Laudatio von Martin Zingg

 

Jacob beschliesst zu lieben

Die abenteuerliche Lebensgeschichte des Jacob Obertin weitet sich zu einem Familienepos, in dem temporeich und in dichten, fantastischen Bildern das Schicksal seiner Familie über 300 Jahre hinweg – beginnend mit dem 30jährigen Krieg in Lothringen – erzählt wird. Die Geschichte der Familie ist mit der wechselhaften Geschichte Europas eng verwoben und beschreibt eine Welt, die in dieser ganzen Zeit nicht zur Ruhe gekommen ist.

Laudatio von Thomas Strässle

 

Seerücken

Sonja ist schön und erfolgreich. Alexander müsste mit ihr – von aussen betrachtet – glücklich sein. Ohne etwas vorwegzunehmen: Er ist es nicht. Jedenfalls hat er eine Geliebte. Die Erzählungen spüren in lakonischen Sätzen kaum spürbare Eruptionen auf, die sich im Rückblick als Erdbeben erweisen. Die Einsamkeit im gemeinsamen Urlaub. Ein verlassenes Hotel in den Bergen. Ein Mädchen im Wald. Ein Pfarrer, der die Vögel füttert. Die erste Liebe mit Gewicht.

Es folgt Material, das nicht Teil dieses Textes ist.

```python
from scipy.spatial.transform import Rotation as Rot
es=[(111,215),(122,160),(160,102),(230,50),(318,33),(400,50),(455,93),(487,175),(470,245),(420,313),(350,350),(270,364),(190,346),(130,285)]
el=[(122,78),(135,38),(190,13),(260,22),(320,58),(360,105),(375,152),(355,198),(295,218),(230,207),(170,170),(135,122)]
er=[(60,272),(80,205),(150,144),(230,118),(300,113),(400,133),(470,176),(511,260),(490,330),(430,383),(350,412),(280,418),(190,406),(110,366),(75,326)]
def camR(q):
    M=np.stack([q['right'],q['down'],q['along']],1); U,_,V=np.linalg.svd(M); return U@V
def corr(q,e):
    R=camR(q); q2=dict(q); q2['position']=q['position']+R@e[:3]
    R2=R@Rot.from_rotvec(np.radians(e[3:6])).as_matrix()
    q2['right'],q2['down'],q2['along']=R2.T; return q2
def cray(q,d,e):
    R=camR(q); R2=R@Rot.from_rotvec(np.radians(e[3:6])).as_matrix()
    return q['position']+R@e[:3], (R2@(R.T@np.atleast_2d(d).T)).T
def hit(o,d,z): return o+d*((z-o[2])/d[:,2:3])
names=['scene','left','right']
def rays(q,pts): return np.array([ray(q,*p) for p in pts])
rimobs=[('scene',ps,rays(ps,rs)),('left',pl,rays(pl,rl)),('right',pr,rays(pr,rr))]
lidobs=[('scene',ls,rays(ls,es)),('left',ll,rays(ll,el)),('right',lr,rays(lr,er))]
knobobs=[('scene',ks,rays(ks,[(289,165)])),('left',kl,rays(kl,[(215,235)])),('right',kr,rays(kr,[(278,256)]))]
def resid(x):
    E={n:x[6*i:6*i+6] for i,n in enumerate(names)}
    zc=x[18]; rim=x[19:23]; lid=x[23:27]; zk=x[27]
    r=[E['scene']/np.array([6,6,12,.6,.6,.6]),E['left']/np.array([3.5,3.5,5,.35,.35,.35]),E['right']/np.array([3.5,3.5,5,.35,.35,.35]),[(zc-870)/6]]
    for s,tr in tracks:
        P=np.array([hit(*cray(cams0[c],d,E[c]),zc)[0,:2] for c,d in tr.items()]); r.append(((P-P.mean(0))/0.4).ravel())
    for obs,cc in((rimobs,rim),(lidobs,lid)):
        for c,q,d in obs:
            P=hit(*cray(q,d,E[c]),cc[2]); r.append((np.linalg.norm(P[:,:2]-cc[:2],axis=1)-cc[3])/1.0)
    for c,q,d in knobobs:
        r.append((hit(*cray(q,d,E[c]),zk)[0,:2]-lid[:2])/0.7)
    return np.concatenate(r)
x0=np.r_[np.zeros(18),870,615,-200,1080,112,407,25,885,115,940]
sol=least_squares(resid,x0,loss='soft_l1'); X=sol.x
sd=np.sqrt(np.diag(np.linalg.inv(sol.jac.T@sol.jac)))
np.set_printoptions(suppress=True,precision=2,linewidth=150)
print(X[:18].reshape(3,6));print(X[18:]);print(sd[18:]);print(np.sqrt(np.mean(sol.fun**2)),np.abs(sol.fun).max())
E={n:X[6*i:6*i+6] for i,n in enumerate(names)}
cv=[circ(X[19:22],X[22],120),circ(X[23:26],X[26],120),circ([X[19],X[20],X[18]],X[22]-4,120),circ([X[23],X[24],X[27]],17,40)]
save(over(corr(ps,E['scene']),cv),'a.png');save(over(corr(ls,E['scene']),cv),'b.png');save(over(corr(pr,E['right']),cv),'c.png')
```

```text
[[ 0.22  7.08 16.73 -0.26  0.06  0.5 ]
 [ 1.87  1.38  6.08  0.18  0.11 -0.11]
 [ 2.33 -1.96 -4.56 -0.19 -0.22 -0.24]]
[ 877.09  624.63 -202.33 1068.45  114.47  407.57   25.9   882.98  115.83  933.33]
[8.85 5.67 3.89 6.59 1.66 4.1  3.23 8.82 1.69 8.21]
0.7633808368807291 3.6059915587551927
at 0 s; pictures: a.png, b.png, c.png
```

Laudatio von Andreas Isenschmied

 

Gerron

Kurt Gerron war einmal ein Star und ist jetzt nur noch ein Häftling unter Tausenden. Der Nationalsozialismus hat den Schauspieler von den Berliner Filmateliers ins Ghetto von Theresienstadt getrieben, wo er ein letztes Mal seine Fähigkeiten beweisen soll. Als er den Auftrag bekommt, einen Film zu drehen, steht er vor einer Gewissensentscheidung, bei der sein Leben auf dem Spiel steht. In dieser Lage lässt er sein Leben noch einmal Revue passieren.

Laudatio von Alexandra Kedves

 

Alias

Was fängt man mit der Hinterlassenschaft eines verstorbenen Freundes an? Die suchende und tastende Lebensbeschreibung einer ein halbes Jahrhundert durchmessenden Existenz ist gezeichnet von Verwerfungen und Brüchen, voller Turbulenzen, unsäglicher Leiden und unvergleichlicher Glücksmomente. Das Buch ist ein Spiel zwischen Fiktion und Wirklichkeit, das die Einbildungskraft der Leserinnen und Leser auf den Prüfstand stellt.

Laudatio von Christine Lötscher

 

 

 

Grünschnabel

Ein Waisenmädchen leidet unter der Spracharmut im Heim, bis es in einer Adoptivfamilie beginnt, sich seine eigene Sprachwelt zu schaffen. Es sammelt Begriffe, ordnet diese in Wortschachteln, findet und erfindet Zusammenhänge und Bedeutungen. Ein ungewöhnlicher Bilderreichtum und eine eigenwillige Erzählweise kennzeichnen die Entwicklungsgeschichte. Monica Cantieni macht in «Grünschnabel» die zentrale Bedeutung der Sprache für den Aufbau individueller Identität deutlich.